Soddisfatta del percorso svolto al Leardi, Luna ricorda anche con serenità l’esame di Stato. «A settembre, quando sono uscite le nuove modalità d’esame, sia noi studenti sia gli insegnanti avevamo molti dubbi. Poi, però, siamo arrivati preparati, soprattutto grazie al lavoro dei professori. L’orale mi ha dato molta soddisfazione perché era perfettamente in linea con il mio portfolio».
Particolarmente apprezzata anche la seconda prova, dedicata alla figura femminile nel Novecento. «Ho scelto di sviluppare il tema degli stereotipi legati alla figura femminile nel corso dei secoli. Era una traccia che permetteva di esprimere la propria creatività».
Il risultato finale è stato motivo di grande soddisfazione, anche se inatteso. «Ci speravo, ma non me lo aspettavo. Quando ho conosciuto i risultati degli scritti ho cercato di dare il massimo anche all’orale. Sono contenta anche perché tutta la classe ha ottenuto ottimi risultati: ognuno di noi ha saputo interpretare la stessa traccia in modo personale».
Per il futuro Luna sta valutando il percorso universitario più adatto, con l’intenzione di proseguire gli studi nell’ambito della fotografia e della comunicazione visiva, disciplina che negli anni è diventata il suo principale mezzo espressivo.
Anche Simone aveva scelto il Liceo artistico partendo dalla passione per il disegno, ma durante il percorso scolastico ha scoperto un interesse sempre più forte per il cinema. «Sapevo che dal terzo anno avremmo studiato fotografia e cinema. Mi sono appassionato tantissimo e posso dire che la scuola mi è piaciuta davvero molto, così come la mia classe».

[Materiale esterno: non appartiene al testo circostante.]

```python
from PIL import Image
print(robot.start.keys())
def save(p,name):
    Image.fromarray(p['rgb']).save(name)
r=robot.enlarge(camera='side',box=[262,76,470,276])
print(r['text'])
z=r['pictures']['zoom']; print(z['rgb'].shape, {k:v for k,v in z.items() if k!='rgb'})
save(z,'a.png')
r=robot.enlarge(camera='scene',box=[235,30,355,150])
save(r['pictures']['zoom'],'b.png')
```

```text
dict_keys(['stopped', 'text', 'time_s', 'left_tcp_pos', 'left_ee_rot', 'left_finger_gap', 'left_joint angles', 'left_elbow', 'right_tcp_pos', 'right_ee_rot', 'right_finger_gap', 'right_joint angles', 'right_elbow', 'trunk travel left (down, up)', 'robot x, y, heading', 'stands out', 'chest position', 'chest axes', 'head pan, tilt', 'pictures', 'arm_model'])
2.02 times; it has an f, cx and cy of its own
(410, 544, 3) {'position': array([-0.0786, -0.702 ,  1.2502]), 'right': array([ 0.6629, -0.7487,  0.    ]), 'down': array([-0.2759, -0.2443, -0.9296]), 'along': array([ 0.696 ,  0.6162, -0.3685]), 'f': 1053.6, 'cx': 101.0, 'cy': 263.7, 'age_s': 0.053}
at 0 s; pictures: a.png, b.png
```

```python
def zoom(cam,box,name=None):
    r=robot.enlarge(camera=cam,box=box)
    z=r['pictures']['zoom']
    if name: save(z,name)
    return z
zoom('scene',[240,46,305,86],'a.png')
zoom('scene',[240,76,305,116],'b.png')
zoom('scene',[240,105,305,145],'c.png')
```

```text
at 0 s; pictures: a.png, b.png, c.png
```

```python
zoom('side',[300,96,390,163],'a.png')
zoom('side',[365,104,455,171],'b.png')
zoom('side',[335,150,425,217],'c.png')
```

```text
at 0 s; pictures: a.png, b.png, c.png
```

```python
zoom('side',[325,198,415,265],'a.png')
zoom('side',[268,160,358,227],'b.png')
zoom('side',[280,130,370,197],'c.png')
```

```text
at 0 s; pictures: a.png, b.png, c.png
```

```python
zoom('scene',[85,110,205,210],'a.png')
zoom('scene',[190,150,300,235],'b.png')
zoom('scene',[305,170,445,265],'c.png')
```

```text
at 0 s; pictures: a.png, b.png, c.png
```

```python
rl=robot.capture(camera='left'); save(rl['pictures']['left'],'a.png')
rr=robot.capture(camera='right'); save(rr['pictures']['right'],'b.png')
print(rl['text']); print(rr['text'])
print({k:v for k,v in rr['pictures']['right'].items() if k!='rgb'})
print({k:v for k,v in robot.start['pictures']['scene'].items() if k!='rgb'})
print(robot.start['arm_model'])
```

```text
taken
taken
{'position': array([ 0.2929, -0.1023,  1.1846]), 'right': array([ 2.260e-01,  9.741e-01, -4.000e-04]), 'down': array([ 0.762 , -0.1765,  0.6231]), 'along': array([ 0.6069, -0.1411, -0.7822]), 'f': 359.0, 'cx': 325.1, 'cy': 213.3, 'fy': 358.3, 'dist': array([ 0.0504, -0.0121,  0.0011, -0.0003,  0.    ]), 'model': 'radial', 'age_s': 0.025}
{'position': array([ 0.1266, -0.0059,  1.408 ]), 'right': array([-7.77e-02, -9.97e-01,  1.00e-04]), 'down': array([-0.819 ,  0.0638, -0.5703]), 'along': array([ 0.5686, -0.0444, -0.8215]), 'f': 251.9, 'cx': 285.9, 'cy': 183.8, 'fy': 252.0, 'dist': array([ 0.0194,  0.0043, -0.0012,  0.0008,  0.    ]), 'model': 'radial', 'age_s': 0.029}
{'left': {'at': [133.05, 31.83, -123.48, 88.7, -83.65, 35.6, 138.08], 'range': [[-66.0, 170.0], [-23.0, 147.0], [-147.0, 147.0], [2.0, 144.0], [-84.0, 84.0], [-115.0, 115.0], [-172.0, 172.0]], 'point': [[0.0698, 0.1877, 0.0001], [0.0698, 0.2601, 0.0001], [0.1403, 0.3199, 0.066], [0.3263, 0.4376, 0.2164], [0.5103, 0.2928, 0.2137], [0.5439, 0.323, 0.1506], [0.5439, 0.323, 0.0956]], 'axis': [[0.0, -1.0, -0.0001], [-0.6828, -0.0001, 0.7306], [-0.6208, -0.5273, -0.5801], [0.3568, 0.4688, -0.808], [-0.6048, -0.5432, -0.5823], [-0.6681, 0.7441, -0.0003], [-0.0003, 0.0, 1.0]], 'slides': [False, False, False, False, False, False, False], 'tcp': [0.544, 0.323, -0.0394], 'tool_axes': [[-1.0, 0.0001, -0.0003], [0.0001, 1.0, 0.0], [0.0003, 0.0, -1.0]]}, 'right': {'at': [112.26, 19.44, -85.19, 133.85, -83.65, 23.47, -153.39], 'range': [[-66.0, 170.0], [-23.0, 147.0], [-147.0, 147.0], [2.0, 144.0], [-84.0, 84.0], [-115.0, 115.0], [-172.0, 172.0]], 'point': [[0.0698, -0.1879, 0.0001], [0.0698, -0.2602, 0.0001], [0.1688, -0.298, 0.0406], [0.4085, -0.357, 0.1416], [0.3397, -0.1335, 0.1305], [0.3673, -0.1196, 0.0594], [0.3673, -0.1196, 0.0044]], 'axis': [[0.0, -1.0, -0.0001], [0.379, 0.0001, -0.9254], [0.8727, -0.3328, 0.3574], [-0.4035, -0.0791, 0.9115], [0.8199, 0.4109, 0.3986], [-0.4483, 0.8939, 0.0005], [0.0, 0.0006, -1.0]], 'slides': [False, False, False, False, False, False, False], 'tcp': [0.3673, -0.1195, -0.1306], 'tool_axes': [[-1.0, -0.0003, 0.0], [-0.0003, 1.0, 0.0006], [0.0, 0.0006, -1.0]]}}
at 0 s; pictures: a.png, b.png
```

Tra le esperienze che ricorda con maggiore entusiasmo ci sono i cortometraggi realizzati durante l’ultimo anno: «Con il mio gruppo abbiamo creato uno spot dedicato ai temi dell’ansia e del bullismo, invitando le persone a essere più gentili perché non si può mai sapere cosa stiano vivendo gli altri. È stato un lavoro molto apprezzato».
Anche Simone affrontava l’esame con qualche timore, poi trasformato in fiducia grazie alla preparazione ricevuta. «Pensavo che la prima prova sarebbe stata più difficile, invece la traccia che ho scelto era ben sviluppabile. Per la seconda prova ero tranquillo perché ci eravamo allenati molto durante l’anno. L’orale mi preoccupava, ma una volta iniziato sono riuscito a dimostrare quello che sapevo».
Dopo aver ottenuto il 100 e lode, Simone guarda già ai prossimi obiettivi. Il suo desiderio è entrare all’Università di Cinema “Luchino Visconti” di Milano, dove dovrà affrontare un test di ammissione e presentare un cortometraggio realizzato personalmente. «Paradossalmente sono meno preoccupato del test universitario di quanto lo fossi per la maturità. I nostri insegnanti ci hanno preparato ad affrontare la vita vera».
Commenta così la Dirigente Scolastica Nicoletta Berrone: «Le storie di Luna e Simone raccontano come il percorso del Liceo artistico Morbelli possa offrire agli studenti occasioni concrete di crescita, permettendo di sviluppare competenze artistiche, capacità progettuali e consapevolezza personale. Un risultato che trova conferma non solo nei prestigiosi voti conseguiti all’esame di Stato, ma anche nella maturità con cui entrambi guardano alle nuove sfide che li attendono. Auguro ai ragazzi in questione e a tutti i maturandi di quest’anno di realizzare i propri sogni».


I.I.S. "LEARDI"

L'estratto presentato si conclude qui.